Elisa Giustinianovich Campos (born 23 November 1984) is a Chilean chemical engineer, bioengineer, academic, and independent politician.

She served as a member of the Constitutional Convention from 2021 to 2022, representing the 28th District of the Magallanes and Chilean Antarctica Region.

She also served as Vice President Adjunct of the Convention from 29 July 2021 to 6 January 2022 and coordinated the Commission on Transitional Provisions.

== Biography ==
Giustinianovich was born on 23 November 1984 in Concepción, Chile. She is the daughter of Pablo Yerko Giustinianovich Pérez and Nelvia Viviana Campos Bahamondes.

She completed her secondary education at Enseñanza Media H-C Niños y Jóvenes. She pursued higher education at the University of Concepción (UdeC), where she studied Bioengineering between 2004 and 2008.

From 2009 to 2010, she completed a Master of Engineering Sciences with a specialization in Chemical engineering, and between 2013 and 2017 she earned a PhD in Chemical Engineering, also at the UdeC.

Professionally, Giustinianovich has worked as a researcher at the Department of Chemical Engineering of the University of Concepción. Since 2018, she has served as a researcher at the Center for Energy Resources Studies of the University of Magallanes.

== Political career ==
Giustinianovich is an independent politician and a member of the Coordinadora Social Magallanes. Between 2012 and 2016, she collaborated with the popular education project Los Copihues.
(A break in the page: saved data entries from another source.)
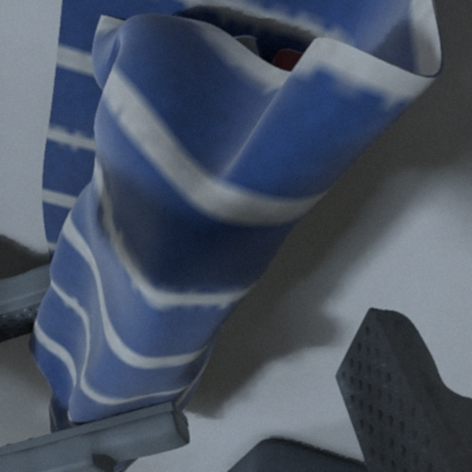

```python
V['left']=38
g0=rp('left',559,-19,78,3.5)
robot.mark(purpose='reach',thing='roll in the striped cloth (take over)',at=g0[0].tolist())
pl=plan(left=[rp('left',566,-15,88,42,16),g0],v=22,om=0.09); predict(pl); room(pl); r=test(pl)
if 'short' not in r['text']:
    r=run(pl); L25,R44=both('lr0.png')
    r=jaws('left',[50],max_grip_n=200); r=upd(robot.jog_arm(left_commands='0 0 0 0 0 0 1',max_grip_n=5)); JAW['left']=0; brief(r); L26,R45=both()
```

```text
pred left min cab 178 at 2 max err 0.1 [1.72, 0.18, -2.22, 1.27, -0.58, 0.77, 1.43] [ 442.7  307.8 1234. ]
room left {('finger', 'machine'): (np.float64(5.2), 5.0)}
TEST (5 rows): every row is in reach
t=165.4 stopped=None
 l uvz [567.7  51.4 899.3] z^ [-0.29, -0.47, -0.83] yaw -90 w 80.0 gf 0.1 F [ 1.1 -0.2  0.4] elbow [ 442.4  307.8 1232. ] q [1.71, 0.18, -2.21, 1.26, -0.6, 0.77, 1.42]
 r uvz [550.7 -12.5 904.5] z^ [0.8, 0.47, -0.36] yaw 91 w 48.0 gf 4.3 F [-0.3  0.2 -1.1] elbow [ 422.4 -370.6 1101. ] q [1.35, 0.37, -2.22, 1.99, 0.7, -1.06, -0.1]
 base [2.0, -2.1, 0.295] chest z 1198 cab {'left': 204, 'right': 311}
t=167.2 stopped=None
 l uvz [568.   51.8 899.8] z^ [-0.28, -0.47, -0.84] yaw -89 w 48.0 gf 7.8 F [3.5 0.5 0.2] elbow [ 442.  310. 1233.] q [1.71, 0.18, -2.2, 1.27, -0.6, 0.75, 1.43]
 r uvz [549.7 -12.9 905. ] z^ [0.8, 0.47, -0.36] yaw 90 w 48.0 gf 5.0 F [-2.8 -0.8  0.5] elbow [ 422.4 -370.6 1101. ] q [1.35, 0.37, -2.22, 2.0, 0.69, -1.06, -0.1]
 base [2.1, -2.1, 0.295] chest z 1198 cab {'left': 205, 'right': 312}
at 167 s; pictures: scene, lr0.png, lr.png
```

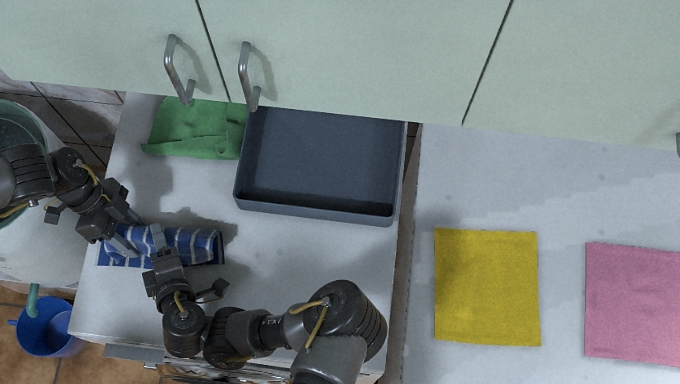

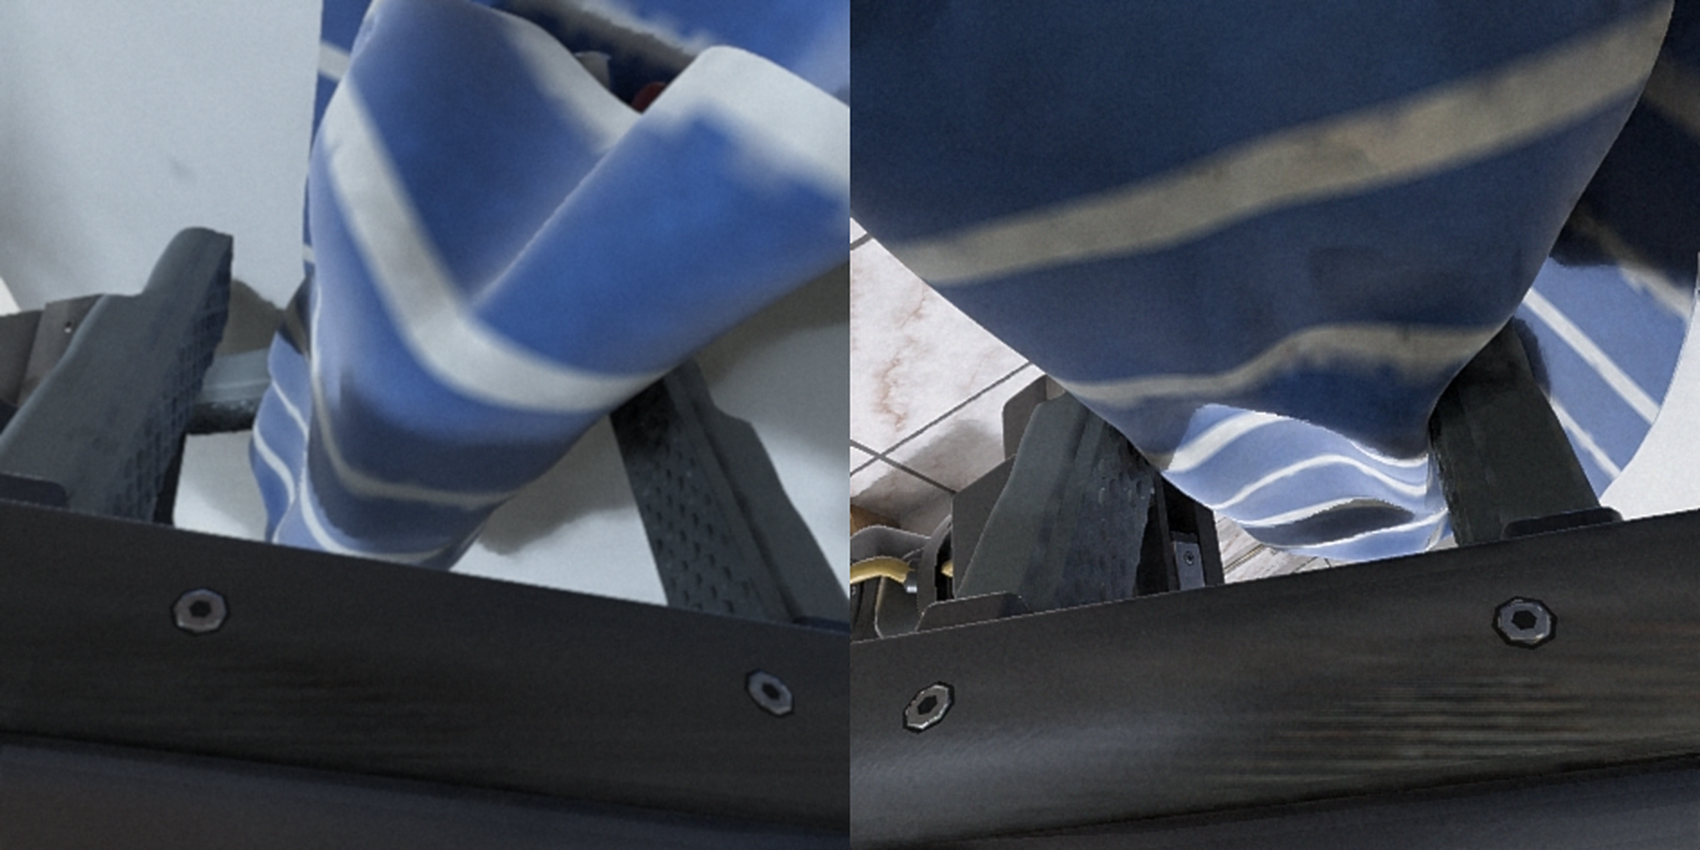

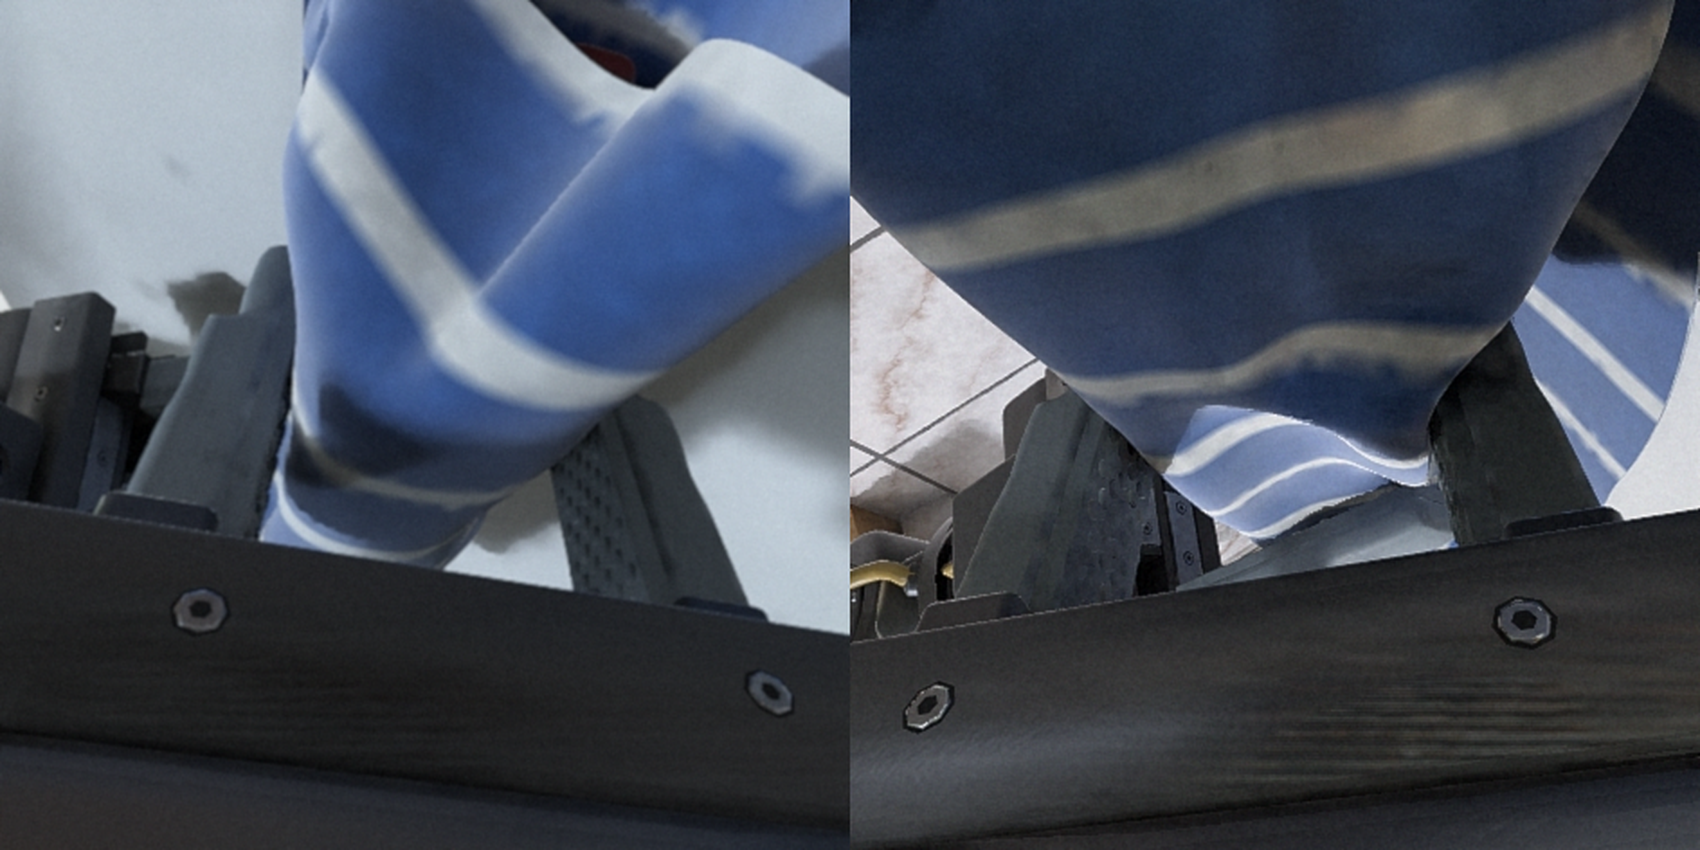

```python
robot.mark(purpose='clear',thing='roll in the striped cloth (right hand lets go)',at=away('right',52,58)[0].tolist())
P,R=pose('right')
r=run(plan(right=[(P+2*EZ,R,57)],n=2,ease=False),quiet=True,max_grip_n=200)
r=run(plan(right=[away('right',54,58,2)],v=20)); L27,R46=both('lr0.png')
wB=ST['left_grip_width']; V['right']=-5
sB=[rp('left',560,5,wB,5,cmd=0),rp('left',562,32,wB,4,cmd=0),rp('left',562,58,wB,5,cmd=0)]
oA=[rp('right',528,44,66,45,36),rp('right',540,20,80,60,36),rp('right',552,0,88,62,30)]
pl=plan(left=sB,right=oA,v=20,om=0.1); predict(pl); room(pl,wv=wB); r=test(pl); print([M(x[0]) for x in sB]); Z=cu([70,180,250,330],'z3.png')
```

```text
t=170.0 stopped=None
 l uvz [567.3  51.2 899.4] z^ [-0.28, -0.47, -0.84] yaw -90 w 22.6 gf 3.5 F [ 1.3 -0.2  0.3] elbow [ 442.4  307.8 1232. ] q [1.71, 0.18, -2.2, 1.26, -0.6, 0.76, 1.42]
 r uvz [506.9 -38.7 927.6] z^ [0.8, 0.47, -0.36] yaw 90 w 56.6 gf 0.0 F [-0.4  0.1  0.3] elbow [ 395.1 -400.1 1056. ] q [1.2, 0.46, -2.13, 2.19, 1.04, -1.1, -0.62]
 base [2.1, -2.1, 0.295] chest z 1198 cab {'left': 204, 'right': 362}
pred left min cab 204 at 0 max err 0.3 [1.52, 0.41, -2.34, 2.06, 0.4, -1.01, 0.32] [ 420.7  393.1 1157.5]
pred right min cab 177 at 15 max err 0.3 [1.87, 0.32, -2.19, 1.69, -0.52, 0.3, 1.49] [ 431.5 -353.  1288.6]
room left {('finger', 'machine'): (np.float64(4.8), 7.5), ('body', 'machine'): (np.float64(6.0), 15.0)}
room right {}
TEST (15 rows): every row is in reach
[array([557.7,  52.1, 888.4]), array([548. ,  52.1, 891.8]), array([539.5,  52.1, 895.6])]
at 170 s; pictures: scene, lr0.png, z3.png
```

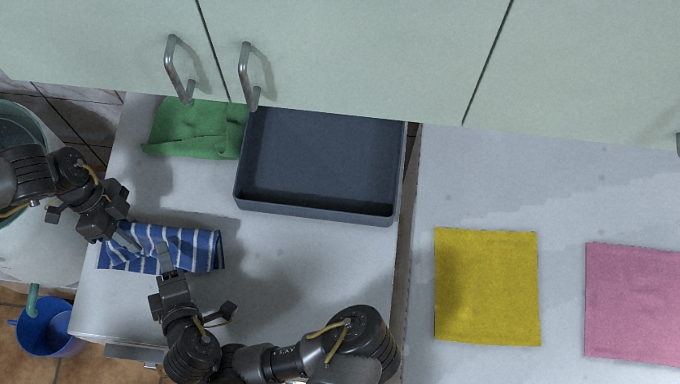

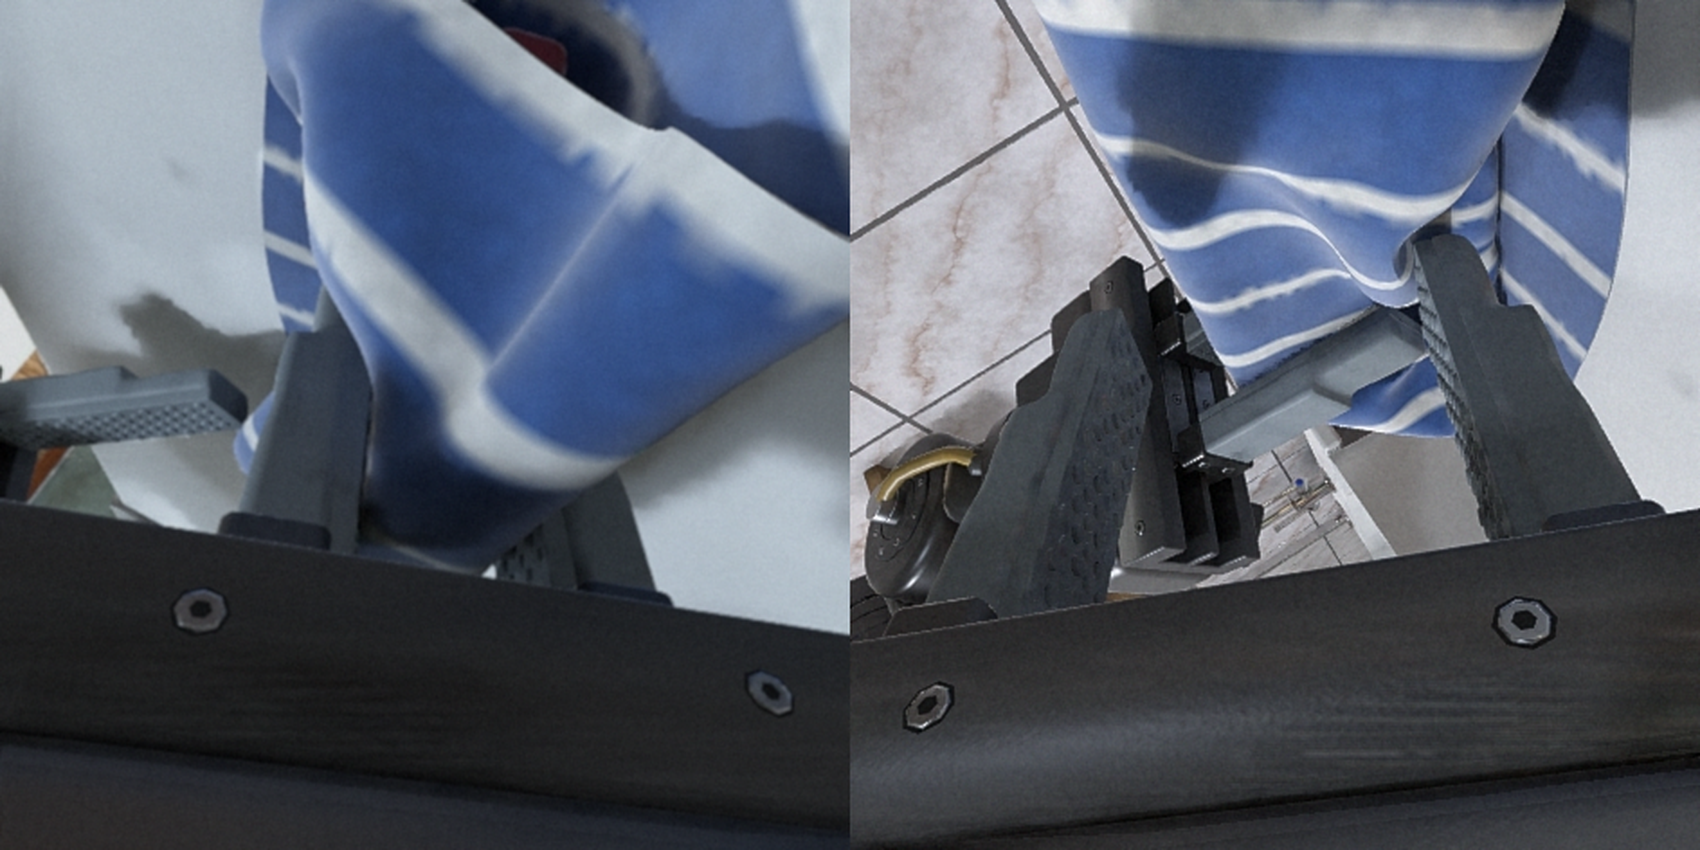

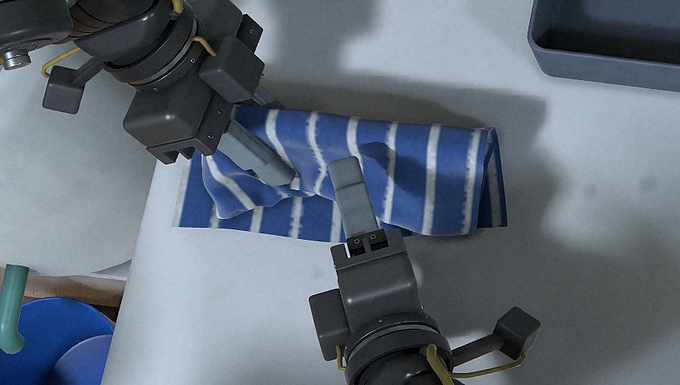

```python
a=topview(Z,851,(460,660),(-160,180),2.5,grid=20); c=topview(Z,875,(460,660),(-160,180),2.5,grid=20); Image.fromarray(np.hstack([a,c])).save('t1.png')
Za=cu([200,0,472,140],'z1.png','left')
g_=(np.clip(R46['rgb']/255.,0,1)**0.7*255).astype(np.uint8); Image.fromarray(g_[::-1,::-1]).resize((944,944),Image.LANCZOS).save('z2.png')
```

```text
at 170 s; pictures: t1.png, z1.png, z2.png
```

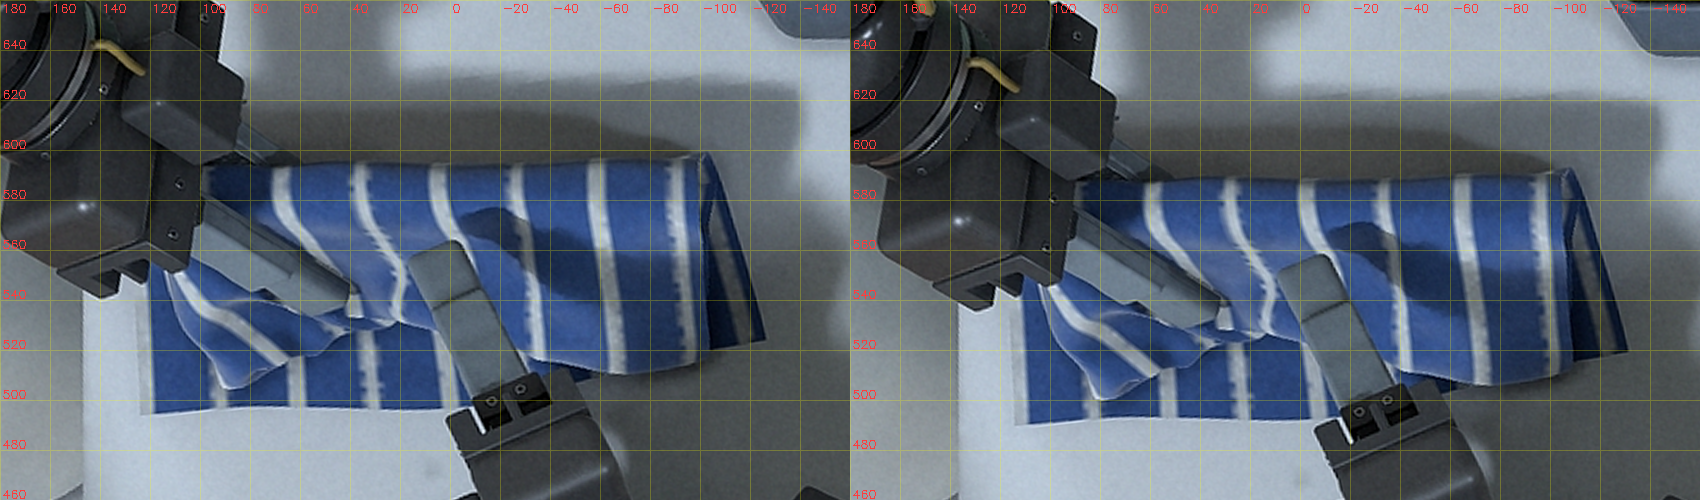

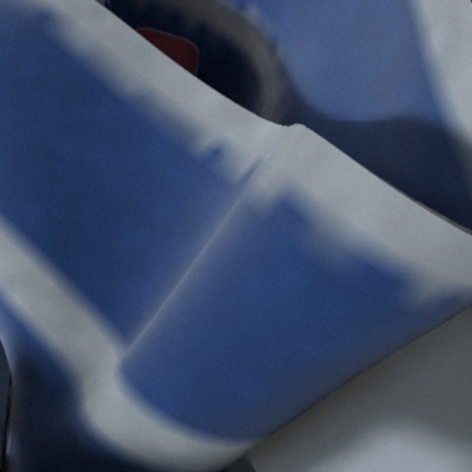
Since 2018, she has participated in the Coordinadora Feminista Punta Arenas and in the collective Rosas Silvestres, which brings together organizations and women activists to denounce and demand justice against gender-based violence. Since 2020, she has been a member of the Red Austral de Acción Territorial.

In the elections held on 15–16 May 2021, Giustinianovich ran as an independent candidate for the Constitutional Convention representing the 28th District of the Magallanes and Chilean Antarctica Region, as part of the Coordinadora Social de Magallanes pact. She was elected with 4,259 votes, corresponding to 7.82% of the valid votes cast.

On 29 July 2021, in accordance with the Convention’s regulations, she was ratified as Vice President Adjunct of the Convention’s Steering Committee, a position she held until 6 January 2022. During her tenure, she coordinated the Commission on Transitional Provisions.